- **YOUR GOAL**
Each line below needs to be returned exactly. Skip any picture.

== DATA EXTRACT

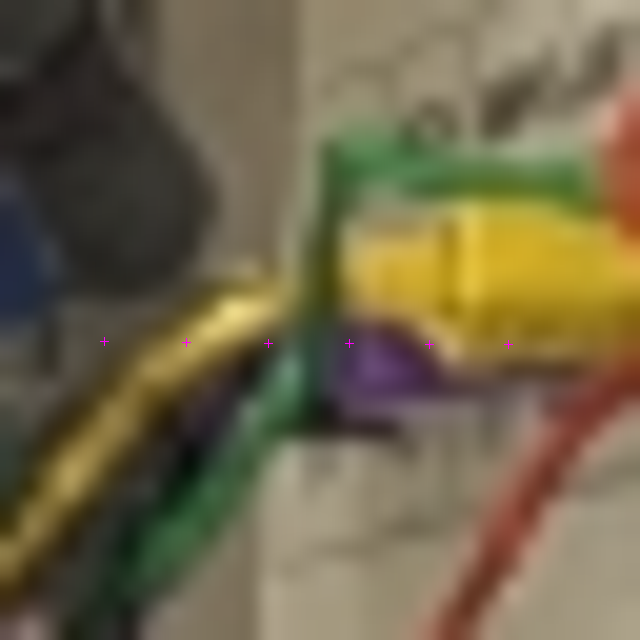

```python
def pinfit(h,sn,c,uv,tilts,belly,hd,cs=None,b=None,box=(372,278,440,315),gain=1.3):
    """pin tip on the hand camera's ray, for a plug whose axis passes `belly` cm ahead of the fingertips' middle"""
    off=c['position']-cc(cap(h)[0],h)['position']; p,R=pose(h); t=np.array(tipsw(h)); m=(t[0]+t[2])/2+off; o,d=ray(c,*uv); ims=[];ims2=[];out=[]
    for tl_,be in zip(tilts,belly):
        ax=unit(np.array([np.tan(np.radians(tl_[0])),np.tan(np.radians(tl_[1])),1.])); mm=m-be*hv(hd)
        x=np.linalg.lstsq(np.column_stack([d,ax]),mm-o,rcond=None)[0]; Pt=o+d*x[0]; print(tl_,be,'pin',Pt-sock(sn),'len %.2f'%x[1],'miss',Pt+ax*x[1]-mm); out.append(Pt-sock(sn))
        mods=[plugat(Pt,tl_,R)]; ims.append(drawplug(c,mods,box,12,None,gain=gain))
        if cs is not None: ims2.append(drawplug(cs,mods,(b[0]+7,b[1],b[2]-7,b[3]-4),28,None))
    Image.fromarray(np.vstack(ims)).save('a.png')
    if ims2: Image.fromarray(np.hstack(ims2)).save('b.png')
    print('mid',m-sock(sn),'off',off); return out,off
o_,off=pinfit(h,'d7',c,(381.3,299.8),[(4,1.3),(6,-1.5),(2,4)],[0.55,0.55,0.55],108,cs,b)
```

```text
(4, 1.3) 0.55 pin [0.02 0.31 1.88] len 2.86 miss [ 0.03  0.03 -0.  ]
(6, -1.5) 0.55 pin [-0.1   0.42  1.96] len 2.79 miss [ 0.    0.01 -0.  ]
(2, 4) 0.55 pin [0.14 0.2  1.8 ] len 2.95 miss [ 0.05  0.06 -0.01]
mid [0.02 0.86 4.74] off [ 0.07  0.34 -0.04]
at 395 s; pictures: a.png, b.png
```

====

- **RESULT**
```python
def pinfit(h,sn,c,uv,tilts,belly,hd,cs=None,b=None,box=(372,278,440,315),gain=1.3):
    """pin tip on the hand camera's ray, for a plug whose axis passes `belly` cm ahead of the fingertips' middle"""
    off=c['position']-cc(cap(h)[0],h)['position']; p,R=pose(h); t=np.array(tipsw(h)); m=(t[0]+t[2])/2+off; o,d=ray(c,*uv); ims=[];ims2=[];out=[]
    for tl_,be in zip(tilts,belly):
        ax=unit(np.array([np.tan(np.radians(tl_[0])),np.tan(np.radians(tl_[1])),1.])); mm=m-be*hv(hd)
        x=np.linalg.lstsq(np.column_stack([d,ax]),mm-o,rcond=None)[0]; Pt=o+d*x[0]; print(tl_,be,'pin',Pt-sock(sn),'len %.2f'%x[1],'miss',Pt+ax*x[1]-mm); out.append(Pt-sock(sn))
        mods=[plugat(Pt,tl_,R)]; ims.append(drawplug(c,mods,box,12,None,gain=gain))
        if cs is not None: ims2.append(drawplug(cs,mods,(b[0]+7,b[1],b[2]-7,b[3]-4),28,None))
    Image.fromarray(np.vstack(ims)).save('a.png')
    if ims2: Image.fromarray(np.hstack(ims2)).save('b.png')
    print('mid',m-sock(sn),'off',off); return out,off
o_,off=pinfit(h,'d7',c,(381.3,299.8),[(4,1.3),(6,-1.5),(2,4)],[0.55,0.55,0.55],108,cs,b)
```

```text
(4, 1.3) 0.55 pin [0.02 0.31 1.88] len 2.86 miss [ 0.03  0.03 -0.  ]
(6, -1.5) 0.55 pin [-0.1   0.42  1.96] len 2.79 miss [ 0.    0.01 -0.  ]
(2, 4) 0.55 pin [0.14 0.2  1.8 ] len 2.95 miss [ 0.05  0.06 -0.01]
mid [0.02 0.86 4.74] off [ 0.07  0.34 -0.04]
at 395 s; pictures: a.png, b.png
```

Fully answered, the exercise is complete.